Simmons Foods, Inc. v. Industrial Risk Insurers et al
Filing
179
MEMORANDUM OPINION AND ORDER denying 130 Motion for Sanctions; denying 131 Motion for Leave to File. The Clerk of Court is directed to amend the name of Westport Insurance Company to Westport Insurance Corporation. Signed by Honorable Timothy L. Brooks on September 25, 2015. (jn)
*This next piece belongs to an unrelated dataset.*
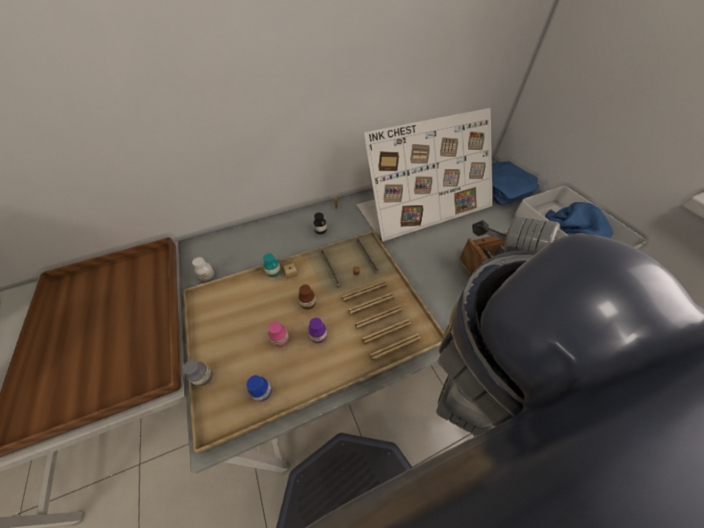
IN THE UNITED STATES DISTRICT COURT
WESTERN DISTRICT OF ARKANSAS
FAYETTEVILLE DIVISION
SIMMONS FOOD, INC.
v.
PLAINTIFF
Case No. 5:13-CV-05204
INDUSTRIAL RISK INSURERS, AN
UNINCORPORATED FOR PROFIT
ASSOCIATION; SWISS REINSURANCE
AMERICA CORPORATION; WESTPORT
INSURANCE COMPANY; and IRONSHORE
SPECIALTY INSURANCE COMPANY
DEFENDANTS
OPINION AND ORDER
Currently before the Court are Plaintiff Simmons Food, Inc.'s (“Simmons”) Motion
for Sanctions and Brief in Support (Doc. 130); Defendants Industrial Risk Insurers (“IRI”),
Swiss Reinsurance America Corporation, Westport Insurance Company, and Ironshore
Specialty Insurance Company’s (“Ironshore”) Response in Opposition (Doc. 132);
Simmons’ Reply (Doc. 142); and Defendants’ Sur-Reply (Doc. 147). Simmons states that
Defendants and their counsel engaged in the destruction and cover-up of certain evidence
in anticipation of Simmons filing this suit and before Simmons had the opportunity to view
the evidence. For the reasons stated below, Simmons' Motion (Doc. 130) is DENIED.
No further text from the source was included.